CONSIDERAÇÕES SOBRE A LINHA DO TEMPO

 

É preciso celebrar a vida,

ainda que no momento da morte

 

     Nos últimos tempos, tenho resistido bravamente à tentação de exercer a minha vocação (estranha vocação, aliás) para obituarista. Até porque, quanto mais tempo vivo, mais compreendo a importância de celebrar a vida, não a morte. Porém, como vejo morrer cada vez mais pessoas que marcaram a minha trajetória, outro efeito da passagem do tempo, corro mesmo o risco de virar aquele cara que sempre fala: "sabe quem morreu?"

   E há, claro, um comportamento inerente à minha profissão.
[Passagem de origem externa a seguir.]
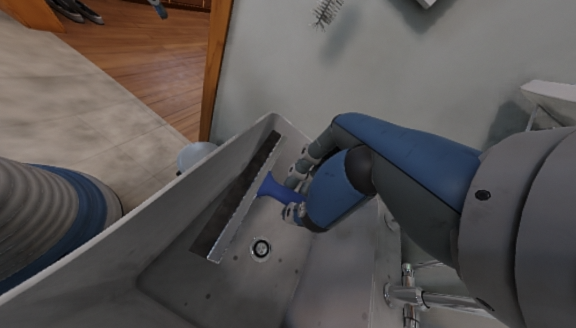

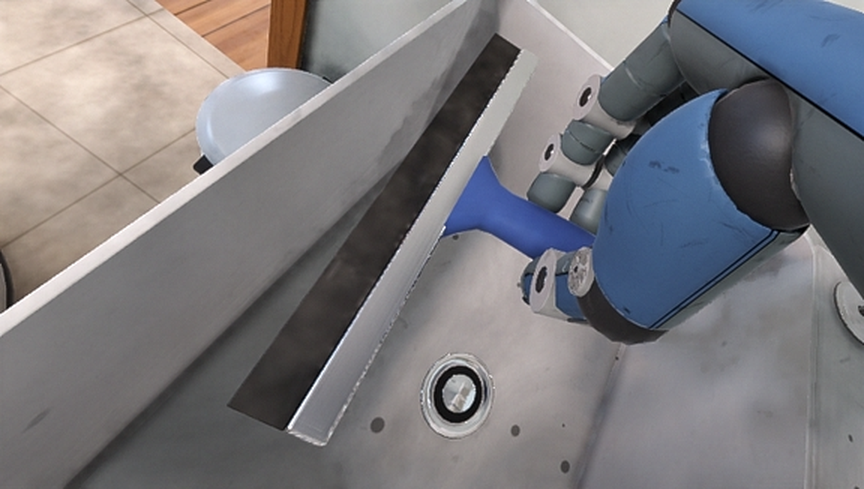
Na imprensa, é fato, preparamos aquelas páginas especiais ou deixamos um texto de gaveta sobre figuras públicas que já estão idosas ou doentes, ou que vivem perigosamente, para "adiantar" o trabalho na hora final do personagem. Pretensão pura, já que muitas vezes o jornalista morre antes daqueles sobre quem pretendia escrever. Imagine, por exemplos, quantos obituaristas morreram antes da rainha Elizabeth II ou do arquiteto Oscar Niemeyer?
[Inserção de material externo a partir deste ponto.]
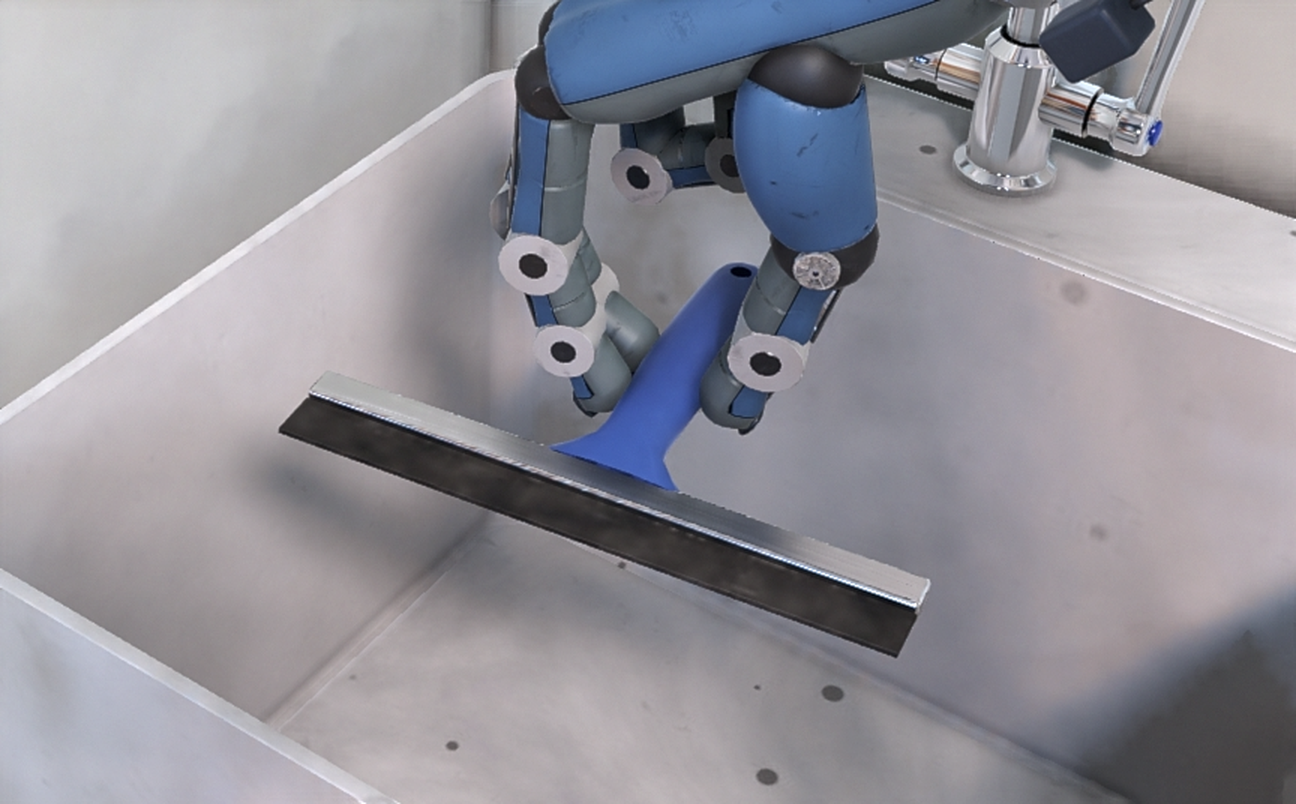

   Lembro que a repórter a quem eu, editor em um jornal diário, cobrava que deixasse pronta uma matéria sobre o já doente Nelson Mandela acabou sendo demitida em um corte de custos de jornal, dias antes do grande líder sul-africano falecer. Ironia da vida. E eu tive que reunir em uma tarde as informações mais relevantes sobre o Madiba. Na morte de Leonard Nimoy, o eterno senhor Spock, revelei meu lado fã de Star Trek para escrever algo informativo, porém emocional, sobre o ator que tanto me influenciou e seu legado na cultura pop.

   Porém, inevitável, tenho uma sensação de injustiça quando lamento publicamente a morte de uma pessoa famosa, ainda que tenha me influenciado realmente , e percebo mais repercussão do que quando lamento a morte de pessoas comuns, heróis e heroínas do dia a dia, que me deram amizade, ensinamentos, empatia, oportunidades, respeito e tudo o mais de bom que as pessoas comuns fazem porque são boas. A injustiça pode estar no olhar das pessoas, que é sempre atraído para o que tem fama, o que é espetacular, trágico ou inusitado.
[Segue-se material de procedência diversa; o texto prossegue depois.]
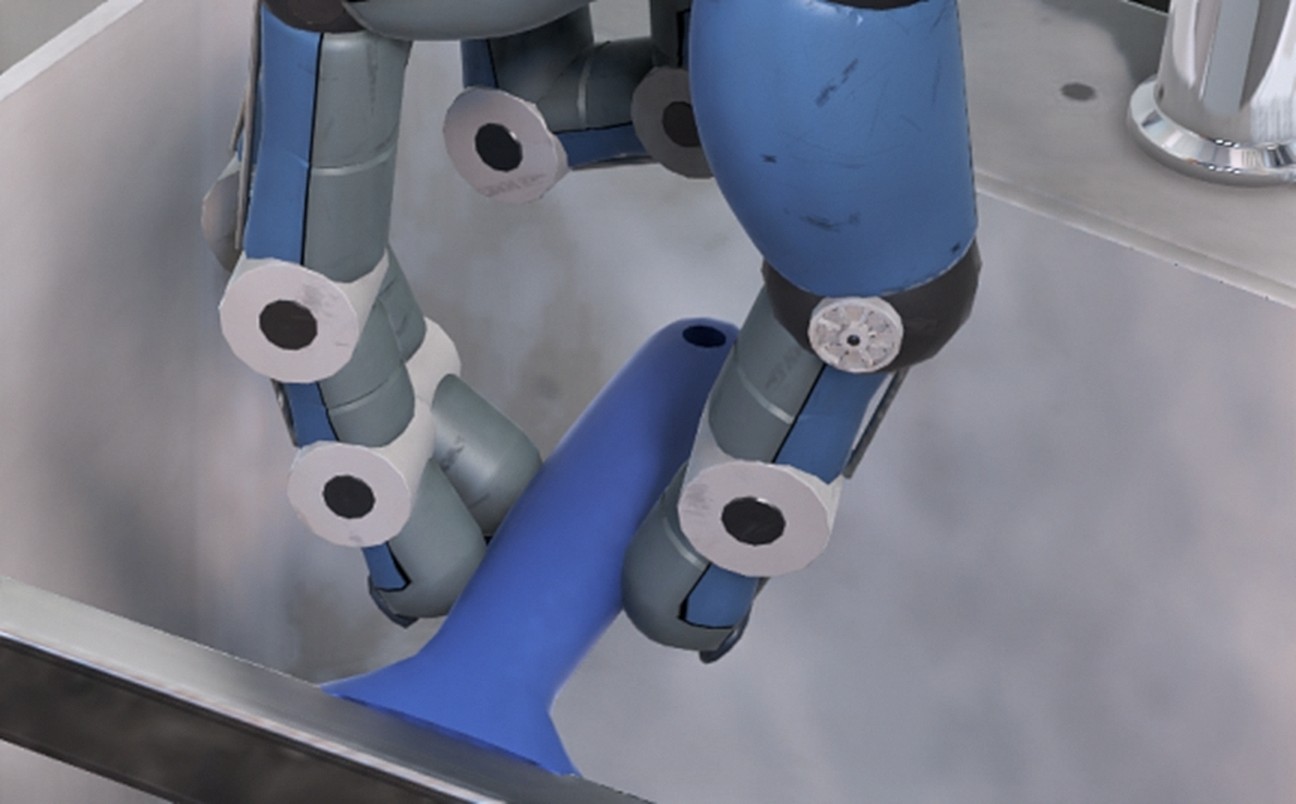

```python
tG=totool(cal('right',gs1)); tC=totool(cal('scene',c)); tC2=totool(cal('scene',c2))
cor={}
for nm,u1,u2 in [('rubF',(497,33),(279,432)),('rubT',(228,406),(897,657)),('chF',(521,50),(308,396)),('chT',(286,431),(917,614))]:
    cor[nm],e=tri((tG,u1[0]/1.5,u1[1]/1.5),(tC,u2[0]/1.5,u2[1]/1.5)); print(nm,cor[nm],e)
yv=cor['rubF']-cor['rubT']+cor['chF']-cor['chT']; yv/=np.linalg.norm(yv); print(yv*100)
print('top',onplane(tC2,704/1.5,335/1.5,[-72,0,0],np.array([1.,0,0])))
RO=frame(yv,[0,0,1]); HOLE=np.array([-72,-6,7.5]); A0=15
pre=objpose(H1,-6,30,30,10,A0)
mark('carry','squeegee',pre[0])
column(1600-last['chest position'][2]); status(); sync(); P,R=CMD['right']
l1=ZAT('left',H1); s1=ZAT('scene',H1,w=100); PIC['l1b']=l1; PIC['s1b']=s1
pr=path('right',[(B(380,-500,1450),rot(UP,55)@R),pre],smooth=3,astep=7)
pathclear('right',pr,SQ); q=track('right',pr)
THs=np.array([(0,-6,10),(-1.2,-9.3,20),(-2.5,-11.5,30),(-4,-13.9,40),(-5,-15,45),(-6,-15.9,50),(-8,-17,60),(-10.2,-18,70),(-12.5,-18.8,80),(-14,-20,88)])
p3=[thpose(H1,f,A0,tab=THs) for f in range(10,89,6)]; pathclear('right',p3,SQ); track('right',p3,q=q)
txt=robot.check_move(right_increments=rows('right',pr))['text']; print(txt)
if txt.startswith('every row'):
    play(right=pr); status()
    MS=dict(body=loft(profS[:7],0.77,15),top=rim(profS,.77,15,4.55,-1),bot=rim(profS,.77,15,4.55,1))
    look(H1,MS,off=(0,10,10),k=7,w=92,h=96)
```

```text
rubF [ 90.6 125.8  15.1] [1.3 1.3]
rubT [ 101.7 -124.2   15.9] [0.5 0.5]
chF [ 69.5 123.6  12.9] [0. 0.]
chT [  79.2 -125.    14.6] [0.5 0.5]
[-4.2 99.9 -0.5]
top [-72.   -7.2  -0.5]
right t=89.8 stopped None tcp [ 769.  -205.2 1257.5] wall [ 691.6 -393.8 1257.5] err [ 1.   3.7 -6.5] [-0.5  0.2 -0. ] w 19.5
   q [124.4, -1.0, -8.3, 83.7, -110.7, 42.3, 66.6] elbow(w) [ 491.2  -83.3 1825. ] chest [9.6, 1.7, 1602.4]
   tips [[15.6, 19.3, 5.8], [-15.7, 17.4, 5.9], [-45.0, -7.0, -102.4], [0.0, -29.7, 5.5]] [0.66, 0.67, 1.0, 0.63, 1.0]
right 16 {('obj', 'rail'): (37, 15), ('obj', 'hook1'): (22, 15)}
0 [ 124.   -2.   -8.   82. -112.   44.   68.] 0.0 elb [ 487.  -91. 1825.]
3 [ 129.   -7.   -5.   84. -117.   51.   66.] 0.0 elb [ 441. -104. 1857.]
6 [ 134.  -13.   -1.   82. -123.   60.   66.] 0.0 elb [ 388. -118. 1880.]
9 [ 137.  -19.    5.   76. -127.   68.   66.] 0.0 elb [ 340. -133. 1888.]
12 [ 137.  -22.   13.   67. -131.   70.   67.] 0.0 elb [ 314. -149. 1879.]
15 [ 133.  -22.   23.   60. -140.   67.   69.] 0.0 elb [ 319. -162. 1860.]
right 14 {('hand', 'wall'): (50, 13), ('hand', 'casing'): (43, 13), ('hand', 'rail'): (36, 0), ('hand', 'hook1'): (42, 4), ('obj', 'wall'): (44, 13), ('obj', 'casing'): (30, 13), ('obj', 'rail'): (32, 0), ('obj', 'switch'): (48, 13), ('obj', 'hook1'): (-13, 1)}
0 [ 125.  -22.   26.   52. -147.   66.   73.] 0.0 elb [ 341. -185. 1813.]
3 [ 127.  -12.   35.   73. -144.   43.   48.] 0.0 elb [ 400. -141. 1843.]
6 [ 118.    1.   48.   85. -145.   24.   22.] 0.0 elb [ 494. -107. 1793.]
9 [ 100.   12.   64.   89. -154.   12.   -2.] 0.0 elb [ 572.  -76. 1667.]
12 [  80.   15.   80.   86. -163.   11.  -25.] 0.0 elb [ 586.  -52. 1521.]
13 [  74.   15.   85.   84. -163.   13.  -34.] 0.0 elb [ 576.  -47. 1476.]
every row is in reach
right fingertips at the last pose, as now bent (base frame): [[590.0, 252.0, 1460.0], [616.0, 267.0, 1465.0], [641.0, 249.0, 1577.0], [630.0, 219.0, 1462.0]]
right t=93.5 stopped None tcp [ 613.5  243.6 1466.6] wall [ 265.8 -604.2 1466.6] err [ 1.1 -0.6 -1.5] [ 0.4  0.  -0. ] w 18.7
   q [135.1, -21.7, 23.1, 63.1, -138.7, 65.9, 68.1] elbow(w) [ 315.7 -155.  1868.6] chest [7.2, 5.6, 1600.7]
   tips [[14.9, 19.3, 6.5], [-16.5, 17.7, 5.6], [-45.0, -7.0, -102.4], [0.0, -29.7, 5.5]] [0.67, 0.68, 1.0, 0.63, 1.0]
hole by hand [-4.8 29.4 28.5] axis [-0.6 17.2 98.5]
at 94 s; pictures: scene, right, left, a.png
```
   Em dado momento, uns 20 anos atrás, decidi que contar histórias de vida, através de singelos perfis biográficos, era muito mais correto do que contar essas mesmas histórias a partir daquele ponto inevitável - a morte - como fazem os obituaristas. Ainda assim, vez por outra me sinto obrigado a registrar um falecimento, falar sobre a pessoa e lamentar em meio a toda a aldeia, não apenas em meu espírito circunspecto.

   De fato, há algo que nos escapa. Imagine poder dizer, no momento do nascimento de alguém, tudo o que de mais extraordinário aquela pessoa faria, ou fará, assim como as pequenas coisas, os erros, os tropeços. Dar spoiler de tudo, um oráculo desmancha- prazeres. Um " nascimentarista", ou coisa que o valha, algo que profetas, astrólogos e até os geneticistas falham fragorosamente em fazer, dada a complexidade de cada indivíduo.

   Com o passar dos anos, a gente compreende que nem mesmo a morte encerra uma história. Legado, obra, citações, memórias que criamos nos outros, descendentes, amizades, tudo isso amplia a linha do tempo que, na teoria, já estava encerrada. Chego a crer que não há fim, nem início - seríamos apenas hipotéticos segmentos de reta, esquecidos que somos de que a reta é infinita, até por ser uma abstração teórica. A distância entre dois pontos definiria parte do que somos, não o todo.

   Mas, definitivamente, alegorias matemáticas não são o meu forte.